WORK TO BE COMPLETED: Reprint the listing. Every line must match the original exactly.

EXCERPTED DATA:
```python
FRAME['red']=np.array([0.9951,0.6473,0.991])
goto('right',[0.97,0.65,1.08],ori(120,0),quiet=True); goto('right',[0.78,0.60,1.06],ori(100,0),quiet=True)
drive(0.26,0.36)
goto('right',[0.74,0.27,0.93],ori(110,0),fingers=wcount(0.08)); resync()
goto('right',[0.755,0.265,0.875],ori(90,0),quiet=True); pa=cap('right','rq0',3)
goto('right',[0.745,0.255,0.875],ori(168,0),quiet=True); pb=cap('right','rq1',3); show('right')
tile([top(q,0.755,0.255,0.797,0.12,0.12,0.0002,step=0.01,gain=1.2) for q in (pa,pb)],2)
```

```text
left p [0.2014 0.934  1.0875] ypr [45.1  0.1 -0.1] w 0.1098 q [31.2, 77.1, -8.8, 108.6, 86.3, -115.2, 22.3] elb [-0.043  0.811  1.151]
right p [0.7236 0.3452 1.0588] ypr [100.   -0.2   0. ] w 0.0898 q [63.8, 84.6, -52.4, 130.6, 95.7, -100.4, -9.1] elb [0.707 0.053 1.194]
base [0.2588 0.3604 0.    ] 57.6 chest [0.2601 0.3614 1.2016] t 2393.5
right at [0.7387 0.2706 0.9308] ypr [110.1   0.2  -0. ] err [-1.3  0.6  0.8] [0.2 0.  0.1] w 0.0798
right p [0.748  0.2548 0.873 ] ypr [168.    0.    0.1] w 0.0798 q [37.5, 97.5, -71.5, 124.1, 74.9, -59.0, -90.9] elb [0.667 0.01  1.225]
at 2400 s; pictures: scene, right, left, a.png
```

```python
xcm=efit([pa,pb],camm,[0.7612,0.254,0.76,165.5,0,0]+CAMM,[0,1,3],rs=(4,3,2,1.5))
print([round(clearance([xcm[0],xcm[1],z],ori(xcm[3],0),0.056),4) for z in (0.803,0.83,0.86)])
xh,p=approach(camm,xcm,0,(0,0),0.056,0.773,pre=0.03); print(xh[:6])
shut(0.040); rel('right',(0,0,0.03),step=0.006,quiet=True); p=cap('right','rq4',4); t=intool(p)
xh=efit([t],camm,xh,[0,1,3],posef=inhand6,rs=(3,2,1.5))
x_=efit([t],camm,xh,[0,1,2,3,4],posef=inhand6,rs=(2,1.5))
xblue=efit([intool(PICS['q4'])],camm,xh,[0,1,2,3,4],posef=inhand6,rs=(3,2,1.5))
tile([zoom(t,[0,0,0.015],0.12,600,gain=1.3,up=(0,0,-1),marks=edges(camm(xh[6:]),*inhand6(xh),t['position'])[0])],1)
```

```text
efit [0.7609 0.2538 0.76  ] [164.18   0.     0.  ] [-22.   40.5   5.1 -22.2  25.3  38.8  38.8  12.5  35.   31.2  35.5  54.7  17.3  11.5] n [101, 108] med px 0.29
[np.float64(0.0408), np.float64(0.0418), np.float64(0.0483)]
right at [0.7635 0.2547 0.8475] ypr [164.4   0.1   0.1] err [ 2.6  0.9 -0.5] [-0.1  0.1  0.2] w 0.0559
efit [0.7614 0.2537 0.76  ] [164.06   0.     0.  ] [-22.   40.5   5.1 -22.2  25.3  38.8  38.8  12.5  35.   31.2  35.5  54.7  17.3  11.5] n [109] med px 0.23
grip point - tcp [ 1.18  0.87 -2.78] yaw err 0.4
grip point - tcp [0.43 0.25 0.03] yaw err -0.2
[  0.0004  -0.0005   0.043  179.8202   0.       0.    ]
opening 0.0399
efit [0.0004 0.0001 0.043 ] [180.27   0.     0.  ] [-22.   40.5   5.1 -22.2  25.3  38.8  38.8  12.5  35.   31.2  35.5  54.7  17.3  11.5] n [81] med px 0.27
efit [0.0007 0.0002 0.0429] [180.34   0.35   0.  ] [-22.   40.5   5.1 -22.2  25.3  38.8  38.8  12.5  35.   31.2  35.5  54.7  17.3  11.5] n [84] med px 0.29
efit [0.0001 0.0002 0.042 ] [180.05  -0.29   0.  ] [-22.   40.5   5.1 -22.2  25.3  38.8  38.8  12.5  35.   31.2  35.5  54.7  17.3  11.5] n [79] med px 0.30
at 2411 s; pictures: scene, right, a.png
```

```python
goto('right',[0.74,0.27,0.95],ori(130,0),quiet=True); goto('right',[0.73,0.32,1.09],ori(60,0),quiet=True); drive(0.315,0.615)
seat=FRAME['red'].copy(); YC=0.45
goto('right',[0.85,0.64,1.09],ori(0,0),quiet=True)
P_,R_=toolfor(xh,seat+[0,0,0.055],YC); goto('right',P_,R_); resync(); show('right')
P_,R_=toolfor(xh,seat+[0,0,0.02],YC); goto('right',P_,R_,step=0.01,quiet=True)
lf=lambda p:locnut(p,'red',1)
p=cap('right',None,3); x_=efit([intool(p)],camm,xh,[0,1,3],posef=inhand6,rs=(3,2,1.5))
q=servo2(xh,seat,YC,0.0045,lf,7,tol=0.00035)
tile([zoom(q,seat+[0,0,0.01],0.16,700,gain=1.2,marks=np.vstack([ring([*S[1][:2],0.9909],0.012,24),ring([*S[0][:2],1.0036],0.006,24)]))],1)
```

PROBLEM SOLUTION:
```python
FRAME['red']=np.array([0.9951,0.6473,0.991])
goto('right',[0.97,0.65,1.08],ori(120,0),quiet=True); goto('right',[0.78,0.60,1.06],ori(100,0),quiet=True)
drive(0.26,0.36)
goto('right',[0.74,0.27,0.93],ori(110,0),fingers=wcount(0.08)); resync()
goto('right',[0.755,0.265,0.875],ori(90,0),quiet=True); pa=cap('right','rq0',3)
goto('right',[0.745,0.255,0.875],ori(168,0),quiet=True); pb=cap('right','rq1',3); show('right')
tile([top(q,0.755,0.255,0.797,0.12,0.12,0.0002,step=0.01,gain=1.2) for q in (pa,pb)],2)
```

```text
left p [0.2014 0.934  1.0875] ypr [45.1  0.1 -0.1] w 0.1098 q [31.2, 77.1, -8.8, 108.6, 86.3, -115.2, 22.3] elb [-0.043  0.811  1.151]
right p [0.7236 0.3452 1.0588] ypr [100.   -0.2   0. ] w 0.0898 q [63.8, 84.6, -52.4, 130.6, 95.7, -100.4, -9.1] elb [0.707 0.053 1.194]
base [0.2588 0.3604 0.    ] 57.6 chest [0.2601 0.3614 1.2016] t 2393.5
right at [0.7387 0.2706 0.9308] ypr [110.1   0.2  -0. ] err [-1.3  0.6  0.8] [0.2 0.  0.1] w 0.0798
right p [0.748  0.2548 0.873 ] ypr [168.    0.    0.1] w 0.0798 q [37.5, 97.5, -71.5, 124.1, 74.9, -59.0, -90.9] elb [0.667 0.01  1.225]
at 2400 s; pictures: scene, right, left, a.png
```

```python
xcm=efit([pa,pb],camm,[0.7612,0.254,0.76,165.5,0,0]+CAMM,[0,1,3],rs=(4,3,2,1.5))
print([round(clearance([xcm[0],xcm[1],z],ori(xcm[3],0),0.056),4) for z in (0.803,0.83,0.86)])
xh,p=approach(camm,xcm,0,(0,0),0.056,0.773,pre=0.03); print(xh[:6])
shut(0.040); rel('right',(0,0,0.03),step=0.006,quiet=True); p=cap('right','rq4',4); t=intool(p)
xh=efit([t],camm,xh,[0,1,3],posef=inhand6,rs=(3,2,1.5))
x_=efit([t],camm,xh,[0,1,2,3,4],posef=inhand6,rs=(2,1.5))
xblue=efit([intool(PICS['q4'])],camm,xh,[0,1,2,3,4],posef=inhand6,rs=(3,2,1.5))
tile([zoom(t,[0,0,0.015],0.12,600,gain=1.3,up=(0,0,-1),marks=edges(camm(xh[6:]),*inhand6(xh),t['position'])[0])],1)
```

```text
efit [0.7609 0.2538 0.76  ] [164.18   0.     0.  ] [-22.   40.5   5.1 -22.2  25.3  38.8  38.8  12.5  35.   31.2  35.5  54.7  17.3  11.5] n [101, 108] med px 0.29
[np.float64(0.0408), np.float64(0.0418), np.float64(0.0483)]
right at [0.7635 0.2547 0.8475] ypr [164.4   0.1   0.1] err [ 2.6  0.9 -0.5] [-0.1  0.1  0.2] w 0.0559
efit [0.7614 0.2537 0.76  ] [164.06   0.     0.  ] [-22.   40.5   5.1 -22.2  25.3  38.8  38.8  12.5  35.   31.2  35.5  54.7  17.3  11.5] n [109] med px 0.23
grip point - tcp [ 1.18  0.87 -2.78] yaw err 0.4
grip point - tcp [0.43 0.25 0.03] yaw err -0.2
[  0.0004  -0.0005   0.043  179.8202   0.       0.    ]
opening 0.0399
efit [0.0004 0.0001 0.043 ] [180.27   0.     0.  ] [-22.   40.5   5.1 -22.2  25.3  38.8  38.8  12.5  35.   31.2  35.5  54.7  17.3  11.5] n [81] med px 0.27
efit [0.0007 0.0002 0.0429] [180.34   0.35   0.  ] [-22.   40.5   5.1 -22.2  25.3  38.8  38.8  12.5  35.   31.2  35.5  54.7  17.3  11.5] n [84] med px 0.29
efit [0.0001 0.0002 0.042 ] [180.05  -0.29   0.  ] [-22.   40.5   5.1 -22.2  25.3  38.8  38.8  12.5  35.   31.2  35.5  54.7  17.3  11.5] n [79] med px 0.30
at 2411 s; pictures: scene, right, a.png
```

```python
goto('right',[0.74,0.27,0.95],ori(130,0),quiet=True); goto('right',[0.73,0.32,1.09],ori(60,0),quiet=True); drive(0.315,0.615)
seat=FRAME['red'].copy(); YC=0.45
goto('right',[0.85,0.64,1.09],ori(0,0),quiet=True)
P_,R_=toolfor(xh,seat+[0,0,0.055],YC); goto('right',P_,R_); resync(); show('right')
P_,R_=toolfor(xh,seat+[0,0,0.02],YC); goto('right',P_,R_,step=0.01,quiet=True)
lf=lambda p:locnut(p,'red',1)
p=cap('right',None,3); x_=efit([intool(p)],camm,xh,[0,1,3],posef=inhand6,rs=(3,2,1.5))
q=servo2(xh,seat,YC,0.0045,lf,7,tol=0.00035)
tile([zoom(q,seat+[0,0,0.01],0.16,700,gain=1.2,marks=np.vstack([ring([*S[1][:2],0.9909],0.012,24),ring([*S[0][:2],1.0036],0.006,24)]))],1)
```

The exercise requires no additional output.